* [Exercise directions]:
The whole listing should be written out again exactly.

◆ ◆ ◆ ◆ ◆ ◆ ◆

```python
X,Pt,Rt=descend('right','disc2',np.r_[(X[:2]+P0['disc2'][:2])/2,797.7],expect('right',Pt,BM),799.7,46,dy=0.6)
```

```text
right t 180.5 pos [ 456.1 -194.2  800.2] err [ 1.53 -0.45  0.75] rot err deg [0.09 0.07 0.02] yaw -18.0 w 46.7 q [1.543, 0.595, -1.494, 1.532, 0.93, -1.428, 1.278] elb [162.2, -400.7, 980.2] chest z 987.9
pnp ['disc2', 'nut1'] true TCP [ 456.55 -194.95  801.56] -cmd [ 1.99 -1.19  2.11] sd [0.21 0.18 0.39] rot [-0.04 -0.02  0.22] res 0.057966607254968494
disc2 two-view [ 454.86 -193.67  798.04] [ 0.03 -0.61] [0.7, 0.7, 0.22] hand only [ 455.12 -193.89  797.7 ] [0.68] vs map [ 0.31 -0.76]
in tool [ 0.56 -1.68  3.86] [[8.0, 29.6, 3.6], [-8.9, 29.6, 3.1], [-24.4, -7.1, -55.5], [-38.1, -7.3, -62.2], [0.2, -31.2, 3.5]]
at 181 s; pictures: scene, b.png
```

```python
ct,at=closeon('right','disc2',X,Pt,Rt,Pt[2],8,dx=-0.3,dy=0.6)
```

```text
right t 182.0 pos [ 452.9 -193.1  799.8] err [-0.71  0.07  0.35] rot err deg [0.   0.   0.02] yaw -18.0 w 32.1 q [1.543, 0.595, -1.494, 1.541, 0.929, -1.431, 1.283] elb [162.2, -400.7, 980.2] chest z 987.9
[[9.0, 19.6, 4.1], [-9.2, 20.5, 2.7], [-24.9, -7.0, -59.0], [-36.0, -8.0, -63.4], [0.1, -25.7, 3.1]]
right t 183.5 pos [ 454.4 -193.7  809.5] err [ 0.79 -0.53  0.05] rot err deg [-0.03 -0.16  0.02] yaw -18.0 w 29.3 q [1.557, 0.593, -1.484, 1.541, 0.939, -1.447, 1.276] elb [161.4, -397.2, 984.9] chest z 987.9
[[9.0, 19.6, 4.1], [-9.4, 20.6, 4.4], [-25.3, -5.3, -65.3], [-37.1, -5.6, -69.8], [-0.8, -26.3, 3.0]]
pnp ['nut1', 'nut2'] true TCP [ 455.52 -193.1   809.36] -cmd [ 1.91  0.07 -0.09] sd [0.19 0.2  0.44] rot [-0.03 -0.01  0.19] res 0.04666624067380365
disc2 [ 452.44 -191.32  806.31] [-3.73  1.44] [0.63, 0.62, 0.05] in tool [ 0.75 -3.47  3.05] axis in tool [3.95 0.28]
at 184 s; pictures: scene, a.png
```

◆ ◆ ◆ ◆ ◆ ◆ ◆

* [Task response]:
```python
X,Pt,Rt=descend('right','disc2',np.r_[(X[:2]+P0['disc2'][:2])/2,797.7],expect('right',Pt,BM),799.7,46,dy=0.6)
```

```text
right t 180.5 pos [ 456.1 -194.2  800.2] err [ 1.53 -0.45  0.75] rot err deg [0.09 0.07 0.02] yaw -18.0 w 46.7 q [1.543, 0.595, -1.494, 1.532, 0.93, -1.428, 1.278] elb [162.2, -400.7, 980.2] chest z 987.9
pnp ['disc2', 'nut1'] true TCP [ 456.55 -194.95  801.56] -cmd [ 1.99 -1.19  2.11] sd [0.21 0.18 0.39] rot [-0.04 -0.02  0.22] res 0.057966607254968494
disc2 two-view [ 454.86 -193.67  798.04] [ 0.03 -0.61] [0.7, 0.7, 0.22] hand only [ 455.12 -193.89  797.7 ] [0.68] vs map [ 0.31 -0.76]
in tool [ 0.56 -1.68  3.86] [[8.0, 29.6, 3.6], [-8.9, 29.6, 3.1], [-24.4, -7.1, -55.5], [-38.1, -7.3, -62.2], [0.2, -31.2, 3.5]]
at 181 s; pictures: scene, b.png
```

```python
ct,at=closeon('right','disc2',X,Pt,Rt,Pt[2],8,dx=-0.3,dy=0.6)
```

```text
right t 182.0 pos [ 452.9 -193.1  799.8] err [-0.71  0.07  0.35] rot err deg [0.   0.   0.02] yaw -18.0 w 32.1 q [1.543, 0.595, -1.494, 1.541, 0.929, -1.431, 1.283] elb [162.2, -400.7, 980.2] chest z 987.9
[[9.0, 19.6, 4.1], [-9.2, 20.5, 2.7], [-24.9, -7.0, -59.0], [-36.0, -8.0, -63.4], [0.1, -25.7, 3.1]]
right t 183.5 pos [ 454.4 -193.7  809.5] err [ 0.79 -0.53  0.05] rot err deg [-0.03 -0.16  0.02] yaw -18.0 w 29.3 q [1.557, 0.593, -1.484, 1.541, 0.939, -1.447, 1.276] elb [161.4, -397.2, 984.9] chest z 987.9
[[9.0, 19.6, 4.1], [-9.4, 20.6, 4.4], [-25.3, -5.3, -65.3], [-37.1, -5.6, -69.8], [-0.8, -26.3, 3.0]]
pnp ['nut1', 'nut2'] true TCP [ 455.52 -193.1   809.36] -cmd [ 1.91  0.07 -0.09] sd [0.19 0.2  0.44] rot [-0.03 -0.01  0.19] res 0.04666624067380365
disc2 [ 452.44 -191.32  806.31] [-3.73  1.44] [0.63, 0.62, 0.05] in tool [ 0.75 -3.47  3.05] axis in tool [3.95 0.28]
at 184 s; pictures: scene, a.png
```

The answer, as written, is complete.